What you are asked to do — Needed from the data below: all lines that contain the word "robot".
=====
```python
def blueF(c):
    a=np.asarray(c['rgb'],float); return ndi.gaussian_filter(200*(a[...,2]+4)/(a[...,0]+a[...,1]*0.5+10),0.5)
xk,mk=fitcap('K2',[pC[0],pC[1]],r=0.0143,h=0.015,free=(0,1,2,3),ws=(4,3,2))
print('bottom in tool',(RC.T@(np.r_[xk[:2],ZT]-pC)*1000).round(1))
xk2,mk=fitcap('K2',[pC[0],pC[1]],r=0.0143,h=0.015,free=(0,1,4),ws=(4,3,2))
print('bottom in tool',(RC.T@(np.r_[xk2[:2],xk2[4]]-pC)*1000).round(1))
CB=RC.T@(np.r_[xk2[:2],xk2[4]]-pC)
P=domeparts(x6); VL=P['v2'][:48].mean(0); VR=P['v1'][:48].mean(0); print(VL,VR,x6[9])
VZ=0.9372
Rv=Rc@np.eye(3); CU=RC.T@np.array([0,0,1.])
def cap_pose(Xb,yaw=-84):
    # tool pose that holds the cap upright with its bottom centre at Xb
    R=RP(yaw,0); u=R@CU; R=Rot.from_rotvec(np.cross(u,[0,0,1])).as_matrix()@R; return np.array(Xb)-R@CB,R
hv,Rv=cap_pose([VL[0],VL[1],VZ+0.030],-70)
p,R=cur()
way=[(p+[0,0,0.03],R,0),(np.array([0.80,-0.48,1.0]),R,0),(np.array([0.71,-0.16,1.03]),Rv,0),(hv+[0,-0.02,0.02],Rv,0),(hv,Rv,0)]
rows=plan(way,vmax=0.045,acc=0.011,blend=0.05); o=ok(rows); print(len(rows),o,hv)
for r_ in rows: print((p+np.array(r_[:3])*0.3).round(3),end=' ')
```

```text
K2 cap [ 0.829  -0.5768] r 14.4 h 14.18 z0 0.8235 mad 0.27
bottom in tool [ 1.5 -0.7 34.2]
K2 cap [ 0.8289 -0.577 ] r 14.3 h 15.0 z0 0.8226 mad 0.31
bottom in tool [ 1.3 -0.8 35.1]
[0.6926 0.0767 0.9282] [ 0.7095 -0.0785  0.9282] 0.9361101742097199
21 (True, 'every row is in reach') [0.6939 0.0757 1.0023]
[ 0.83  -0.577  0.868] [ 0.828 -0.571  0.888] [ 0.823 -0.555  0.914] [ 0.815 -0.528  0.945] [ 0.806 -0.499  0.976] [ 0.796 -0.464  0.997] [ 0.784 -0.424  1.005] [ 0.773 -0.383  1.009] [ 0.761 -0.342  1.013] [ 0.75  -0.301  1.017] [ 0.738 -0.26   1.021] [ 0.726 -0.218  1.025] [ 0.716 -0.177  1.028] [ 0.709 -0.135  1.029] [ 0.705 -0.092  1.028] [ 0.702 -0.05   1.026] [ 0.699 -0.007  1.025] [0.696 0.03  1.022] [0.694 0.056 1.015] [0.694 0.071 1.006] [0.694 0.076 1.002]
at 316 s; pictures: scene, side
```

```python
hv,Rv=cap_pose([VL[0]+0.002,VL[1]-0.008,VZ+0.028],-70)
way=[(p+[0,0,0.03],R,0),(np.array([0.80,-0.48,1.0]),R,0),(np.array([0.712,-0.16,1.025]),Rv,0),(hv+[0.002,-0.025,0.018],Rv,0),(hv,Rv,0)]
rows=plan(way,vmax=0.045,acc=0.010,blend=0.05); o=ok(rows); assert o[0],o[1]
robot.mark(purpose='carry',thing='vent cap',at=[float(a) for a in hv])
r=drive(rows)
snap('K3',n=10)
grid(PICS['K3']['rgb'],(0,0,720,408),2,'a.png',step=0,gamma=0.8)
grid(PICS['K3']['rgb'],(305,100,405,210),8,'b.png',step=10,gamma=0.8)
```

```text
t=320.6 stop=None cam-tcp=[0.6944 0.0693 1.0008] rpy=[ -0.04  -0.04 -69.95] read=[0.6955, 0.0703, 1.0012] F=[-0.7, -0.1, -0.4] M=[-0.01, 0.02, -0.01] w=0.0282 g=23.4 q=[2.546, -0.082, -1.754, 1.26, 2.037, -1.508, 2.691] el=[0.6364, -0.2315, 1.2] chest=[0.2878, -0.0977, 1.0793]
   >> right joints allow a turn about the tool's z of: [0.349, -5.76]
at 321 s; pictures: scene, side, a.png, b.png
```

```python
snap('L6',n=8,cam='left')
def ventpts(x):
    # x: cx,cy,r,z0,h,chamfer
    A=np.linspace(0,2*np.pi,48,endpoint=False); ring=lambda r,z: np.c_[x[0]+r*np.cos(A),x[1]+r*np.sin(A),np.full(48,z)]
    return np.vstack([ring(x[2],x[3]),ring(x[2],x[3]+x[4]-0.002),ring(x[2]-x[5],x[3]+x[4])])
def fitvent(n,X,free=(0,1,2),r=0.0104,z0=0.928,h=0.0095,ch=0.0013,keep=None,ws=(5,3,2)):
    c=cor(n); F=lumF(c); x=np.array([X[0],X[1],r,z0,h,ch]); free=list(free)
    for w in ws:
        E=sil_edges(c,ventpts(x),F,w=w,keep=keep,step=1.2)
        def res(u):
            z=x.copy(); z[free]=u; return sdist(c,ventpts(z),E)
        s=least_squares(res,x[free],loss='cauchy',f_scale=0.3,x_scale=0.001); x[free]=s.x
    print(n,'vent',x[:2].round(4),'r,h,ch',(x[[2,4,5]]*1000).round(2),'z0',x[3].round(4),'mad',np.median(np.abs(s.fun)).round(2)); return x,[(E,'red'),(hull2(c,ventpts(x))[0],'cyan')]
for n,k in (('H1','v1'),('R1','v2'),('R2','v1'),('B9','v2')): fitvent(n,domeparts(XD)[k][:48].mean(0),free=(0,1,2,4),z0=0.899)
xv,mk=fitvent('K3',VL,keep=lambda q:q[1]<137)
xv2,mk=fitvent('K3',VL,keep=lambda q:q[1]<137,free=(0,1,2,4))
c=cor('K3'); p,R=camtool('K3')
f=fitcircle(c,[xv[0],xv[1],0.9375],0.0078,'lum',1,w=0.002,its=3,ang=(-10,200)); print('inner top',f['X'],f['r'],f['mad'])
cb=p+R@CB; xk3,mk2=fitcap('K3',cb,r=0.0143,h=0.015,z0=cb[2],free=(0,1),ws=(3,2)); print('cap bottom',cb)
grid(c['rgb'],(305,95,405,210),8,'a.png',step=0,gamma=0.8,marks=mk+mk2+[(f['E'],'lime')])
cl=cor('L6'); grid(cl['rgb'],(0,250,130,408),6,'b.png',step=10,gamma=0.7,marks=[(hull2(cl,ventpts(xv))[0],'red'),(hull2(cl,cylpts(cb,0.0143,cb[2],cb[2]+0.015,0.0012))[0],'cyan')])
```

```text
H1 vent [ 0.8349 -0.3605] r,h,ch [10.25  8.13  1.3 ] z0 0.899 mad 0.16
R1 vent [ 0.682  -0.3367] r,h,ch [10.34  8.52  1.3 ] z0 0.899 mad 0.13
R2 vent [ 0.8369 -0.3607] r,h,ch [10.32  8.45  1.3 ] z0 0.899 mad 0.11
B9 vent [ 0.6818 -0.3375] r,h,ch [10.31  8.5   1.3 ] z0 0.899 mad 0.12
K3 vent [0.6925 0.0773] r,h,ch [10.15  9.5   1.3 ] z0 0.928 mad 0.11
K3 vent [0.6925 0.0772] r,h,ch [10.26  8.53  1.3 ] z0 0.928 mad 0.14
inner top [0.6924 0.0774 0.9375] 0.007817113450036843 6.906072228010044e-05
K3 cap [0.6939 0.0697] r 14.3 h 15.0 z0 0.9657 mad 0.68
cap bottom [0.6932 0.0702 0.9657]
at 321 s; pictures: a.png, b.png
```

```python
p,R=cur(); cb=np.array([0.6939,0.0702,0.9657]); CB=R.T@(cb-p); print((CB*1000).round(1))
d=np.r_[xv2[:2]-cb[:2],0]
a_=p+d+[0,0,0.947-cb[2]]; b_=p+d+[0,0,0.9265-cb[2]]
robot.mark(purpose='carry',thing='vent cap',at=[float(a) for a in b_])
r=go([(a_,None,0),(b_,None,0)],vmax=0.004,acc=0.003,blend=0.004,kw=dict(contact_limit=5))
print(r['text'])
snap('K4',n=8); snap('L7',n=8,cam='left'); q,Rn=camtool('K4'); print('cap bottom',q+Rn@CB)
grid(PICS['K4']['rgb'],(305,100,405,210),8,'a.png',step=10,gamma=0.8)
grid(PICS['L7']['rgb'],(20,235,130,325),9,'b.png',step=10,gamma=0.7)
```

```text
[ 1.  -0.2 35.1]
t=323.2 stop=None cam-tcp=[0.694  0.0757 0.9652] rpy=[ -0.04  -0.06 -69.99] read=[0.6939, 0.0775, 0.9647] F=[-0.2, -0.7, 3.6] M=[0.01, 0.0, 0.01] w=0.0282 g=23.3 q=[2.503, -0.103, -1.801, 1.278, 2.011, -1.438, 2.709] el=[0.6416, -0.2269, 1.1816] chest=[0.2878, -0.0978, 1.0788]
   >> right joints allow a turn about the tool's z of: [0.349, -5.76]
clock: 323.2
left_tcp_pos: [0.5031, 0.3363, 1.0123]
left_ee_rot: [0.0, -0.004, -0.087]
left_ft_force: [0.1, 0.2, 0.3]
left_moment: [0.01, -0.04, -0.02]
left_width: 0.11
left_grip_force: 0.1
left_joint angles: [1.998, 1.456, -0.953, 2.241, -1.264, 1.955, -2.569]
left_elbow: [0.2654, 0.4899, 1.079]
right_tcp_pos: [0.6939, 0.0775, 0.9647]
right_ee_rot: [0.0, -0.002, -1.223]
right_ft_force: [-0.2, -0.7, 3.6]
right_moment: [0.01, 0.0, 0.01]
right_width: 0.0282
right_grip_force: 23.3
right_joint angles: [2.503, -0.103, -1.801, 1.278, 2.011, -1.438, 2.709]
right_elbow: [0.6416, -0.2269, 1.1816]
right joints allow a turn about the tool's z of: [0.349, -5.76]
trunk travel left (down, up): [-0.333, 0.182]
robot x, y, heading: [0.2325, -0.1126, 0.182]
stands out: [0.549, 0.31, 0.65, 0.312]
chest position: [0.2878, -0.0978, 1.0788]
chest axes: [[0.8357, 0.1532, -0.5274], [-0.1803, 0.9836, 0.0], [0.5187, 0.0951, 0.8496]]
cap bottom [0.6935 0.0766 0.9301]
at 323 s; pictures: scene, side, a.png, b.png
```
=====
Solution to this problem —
robot.mark(purpose='carry',thing='vent cap',at=[float(a) for a in hv])
robot.mark(purpose='carry',thing='vent cap',at=[float(a) for a in b_])
robot x, y, heading: [0.2325, -0.1126, 0.182]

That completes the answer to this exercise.